The site of Fin Cop has been the focus of activities over many years, with the most obvious and visible being the hillfort or scarp edge enclosure that dates to the Iron Age. The hilltop was a place for burying the dead during the Early Bronze Age, with some burial mounds still visible today. A number of finds of Neolithic worked stone from the interior of the site attest to activity during the fourth-third millennia BC, and even further back in time, the Mesolithic hunter gatherers of the Peak came to Fin Cop to quarry the raw chert from the ground to make their tools.

The Iron Age fort is the most prominent monument on the site today, and is one of the larger examples of hilltop enclosures in the Peak District.
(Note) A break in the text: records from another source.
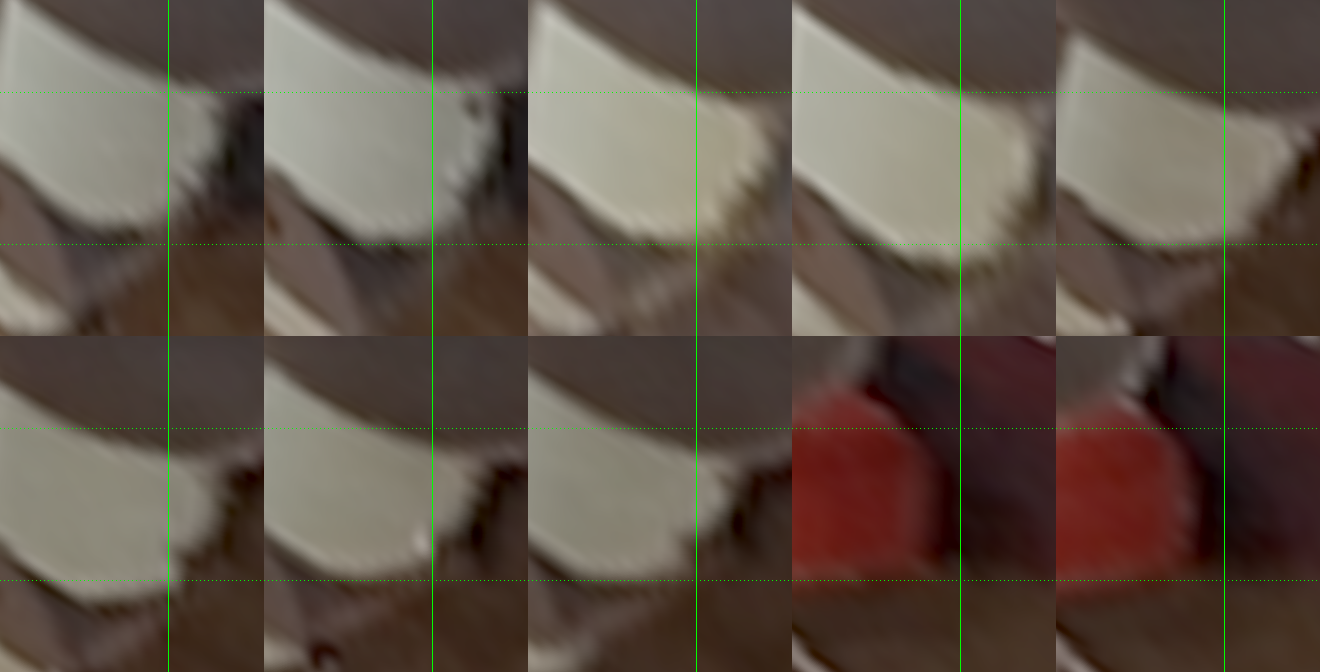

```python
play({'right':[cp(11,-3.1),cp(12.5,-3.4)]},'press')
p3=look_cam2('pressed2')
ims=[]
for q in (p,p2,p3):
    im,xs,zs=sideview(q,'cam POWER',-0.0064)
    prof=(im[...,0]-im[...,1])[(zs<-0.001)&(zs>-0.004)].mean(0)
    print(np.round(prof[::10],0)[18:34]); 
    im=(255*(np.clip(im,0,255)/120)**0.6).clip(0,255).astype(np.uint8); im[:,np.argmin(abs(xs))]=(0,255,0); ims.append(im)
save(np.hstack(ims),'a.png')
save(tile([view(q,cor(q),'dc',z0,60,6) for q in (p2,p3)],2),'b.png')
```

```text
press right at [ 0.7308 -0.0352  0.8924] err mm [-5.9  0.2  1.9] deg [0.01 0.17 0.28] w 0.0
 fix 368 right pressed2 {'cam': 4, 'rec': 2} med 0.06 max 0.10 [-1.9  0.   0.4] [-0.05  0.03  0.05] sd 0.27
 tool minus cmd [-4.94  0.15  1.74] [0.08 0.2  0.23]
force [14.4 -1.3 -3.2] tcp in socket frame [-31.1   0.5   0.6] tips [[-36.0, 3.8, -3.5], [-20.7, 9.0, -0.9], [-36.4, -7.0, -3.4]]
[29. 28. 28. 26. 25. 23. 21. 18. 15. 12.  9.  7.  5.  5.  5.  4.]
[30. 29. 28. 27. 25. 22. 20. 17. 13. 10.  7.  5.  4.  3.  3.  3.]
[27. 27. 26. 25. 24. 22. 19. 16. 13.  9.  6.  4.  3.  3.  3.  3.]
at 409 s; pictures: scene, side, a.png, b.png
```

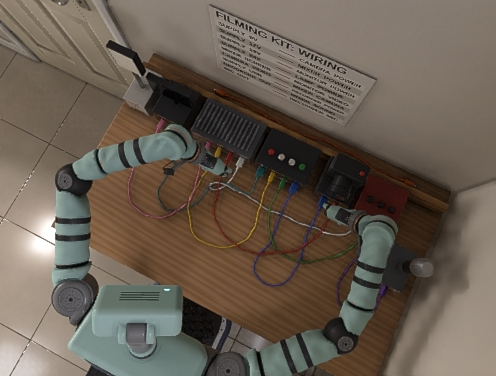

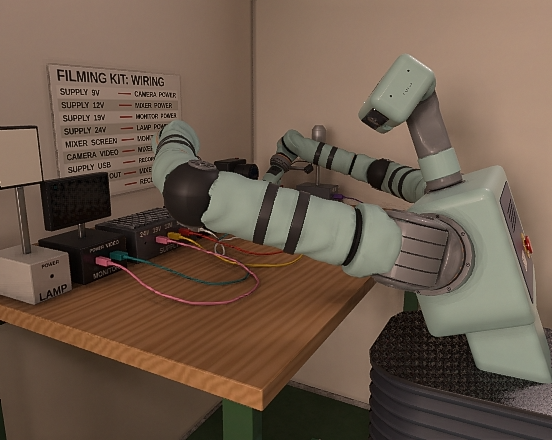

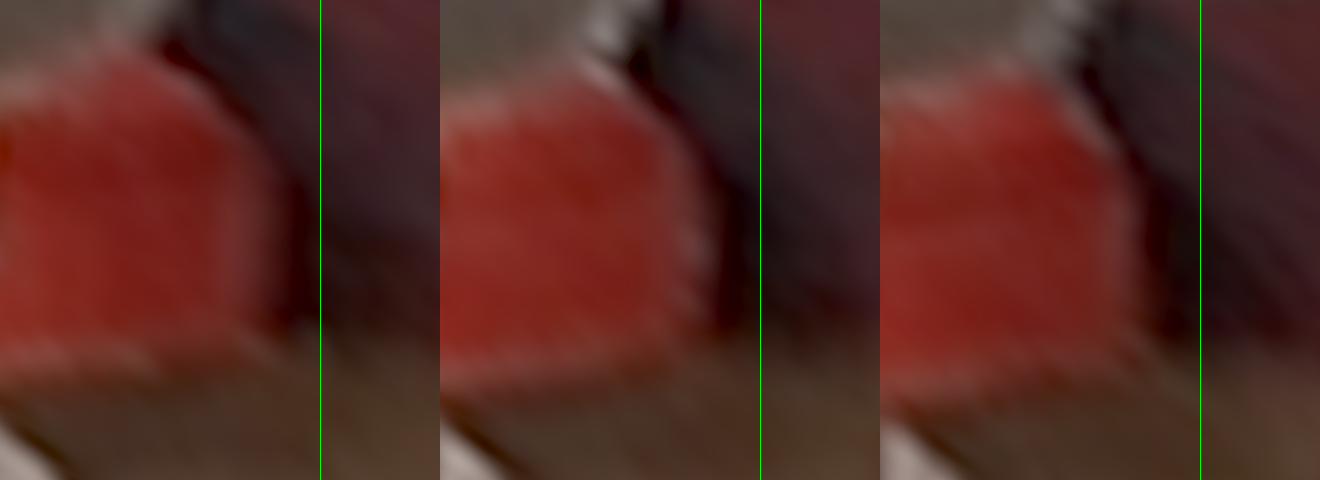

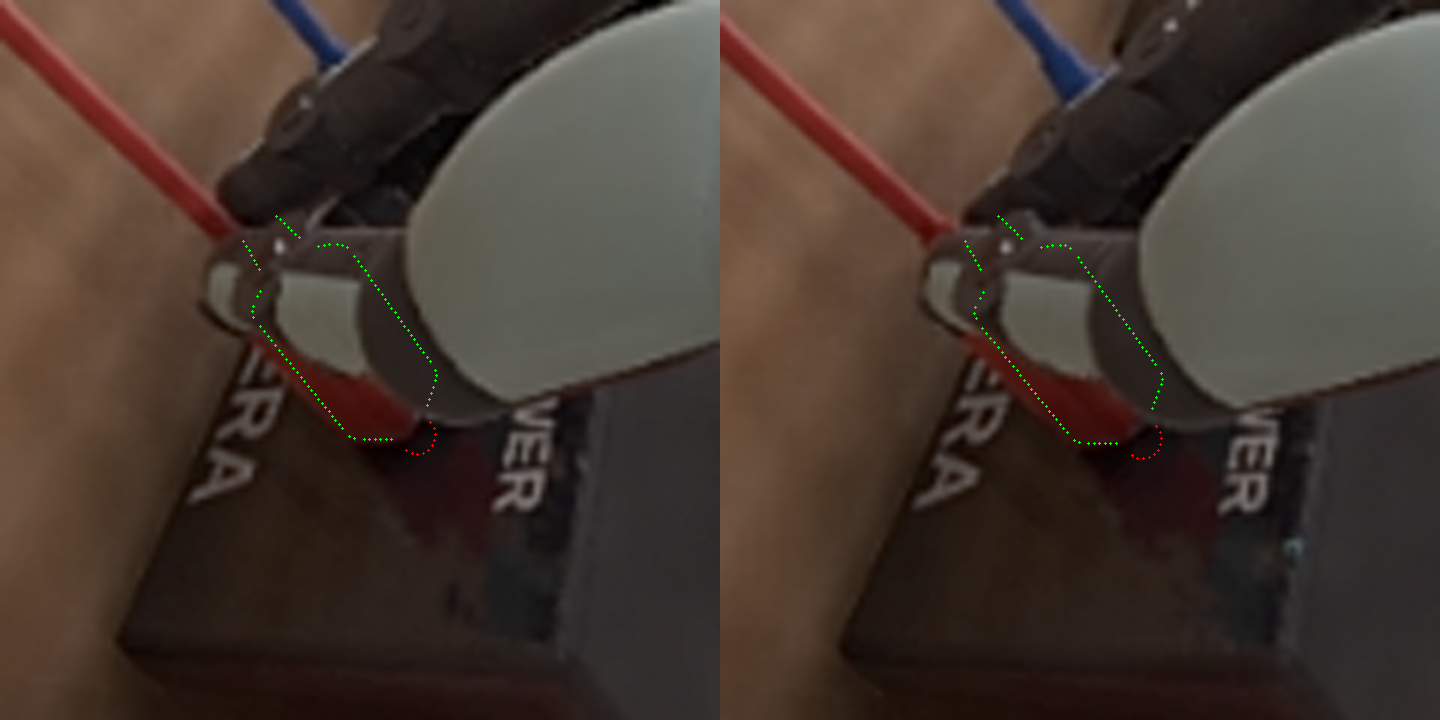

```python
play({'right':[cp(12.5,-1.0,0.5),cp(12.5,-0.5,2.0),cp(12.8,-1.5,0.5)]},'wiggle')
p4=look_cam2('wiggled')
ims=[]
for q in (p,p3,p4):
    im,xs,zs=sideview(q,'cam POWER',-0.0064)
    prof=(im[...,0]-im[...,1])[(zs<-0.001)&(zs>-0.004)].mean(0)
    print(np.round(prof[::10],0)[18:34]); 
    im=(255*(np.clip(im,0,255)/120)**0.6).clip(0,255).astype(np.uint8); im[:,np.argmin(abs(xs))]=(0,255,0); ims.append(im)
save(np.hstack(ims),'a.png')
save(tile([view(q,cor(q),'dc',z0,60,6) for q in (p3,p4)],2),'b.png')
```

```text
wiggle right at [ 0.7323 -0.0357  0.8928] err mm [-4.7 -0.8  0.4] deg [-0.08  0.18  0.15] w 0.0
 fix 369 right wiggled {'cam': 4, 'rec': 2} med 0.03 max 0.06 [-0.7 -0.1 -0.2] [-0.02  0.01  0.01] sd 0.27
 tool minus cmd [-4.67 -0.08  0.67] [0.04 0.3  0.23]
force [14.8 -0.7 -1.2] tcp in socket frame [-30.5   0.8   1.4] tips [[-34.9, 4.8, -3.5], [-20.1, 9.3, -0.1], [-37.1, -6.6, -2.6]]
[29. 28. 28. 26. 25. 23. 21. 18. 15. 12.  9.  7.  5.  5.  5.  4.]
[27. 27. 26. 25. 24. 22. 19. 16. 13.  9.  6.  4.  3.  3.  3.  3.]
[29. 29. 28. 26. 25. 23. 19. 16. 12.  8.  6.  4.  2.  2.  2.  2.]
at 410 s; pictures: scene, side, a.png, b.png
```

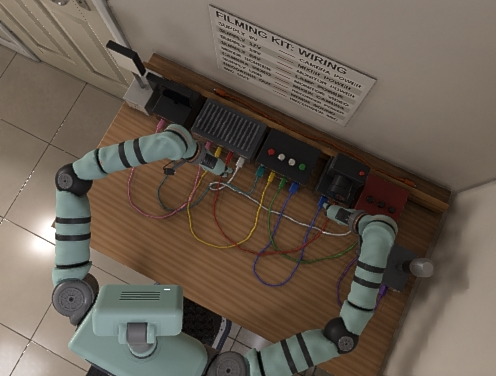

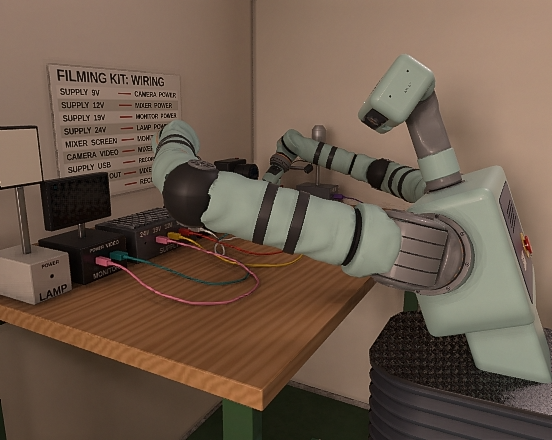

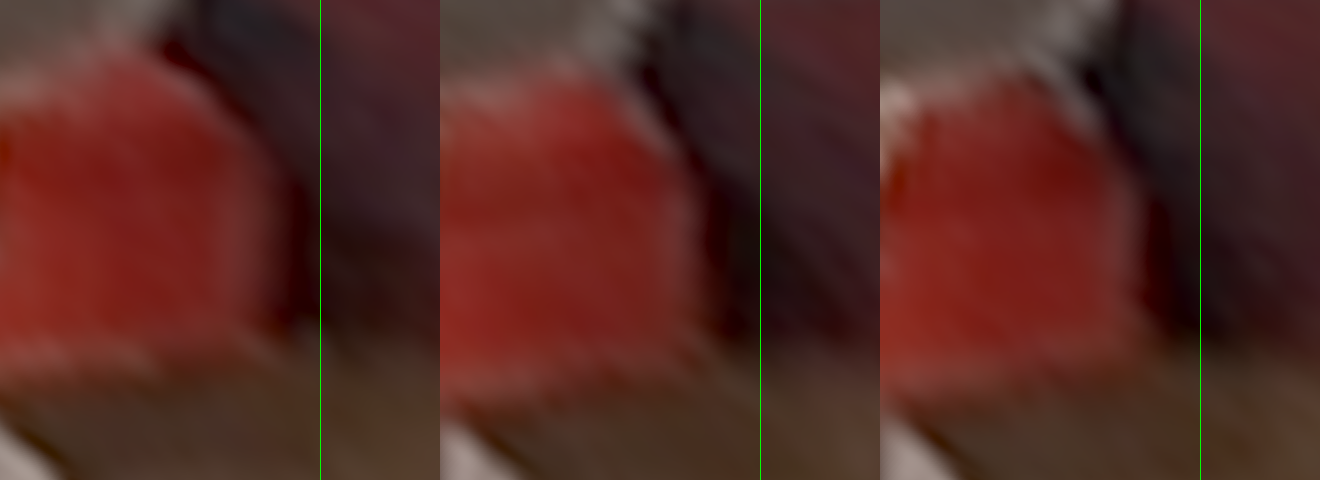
The fort encloses an area of some 4 hectares, with good preservation of the ramparts (although these have been heavily robbed for the stone in places along the length). The site had never previously been subjected to systematic excavation and so it was unknown whether there were any surviving interior features. The recent excavations, however, have shown there to be a greater depth of soil than previously thought, and this has important implications for the potential survival of artefacts and structures, and the alkali nature of the soil on the limestone bedrock means that bone survive well.

Please use the ‘Through time’ navigation above to read about the activities at Fin Cop and its surroundings, from the Mesolithic through to the post-medieval period.

Below is the Fin Cop earthwork survey showing the location of the excavation trenches.

Fin Cop earthwork survey showing the location of the excavation trenches
Images copyright Archaeological Research Services Ltd., 2011.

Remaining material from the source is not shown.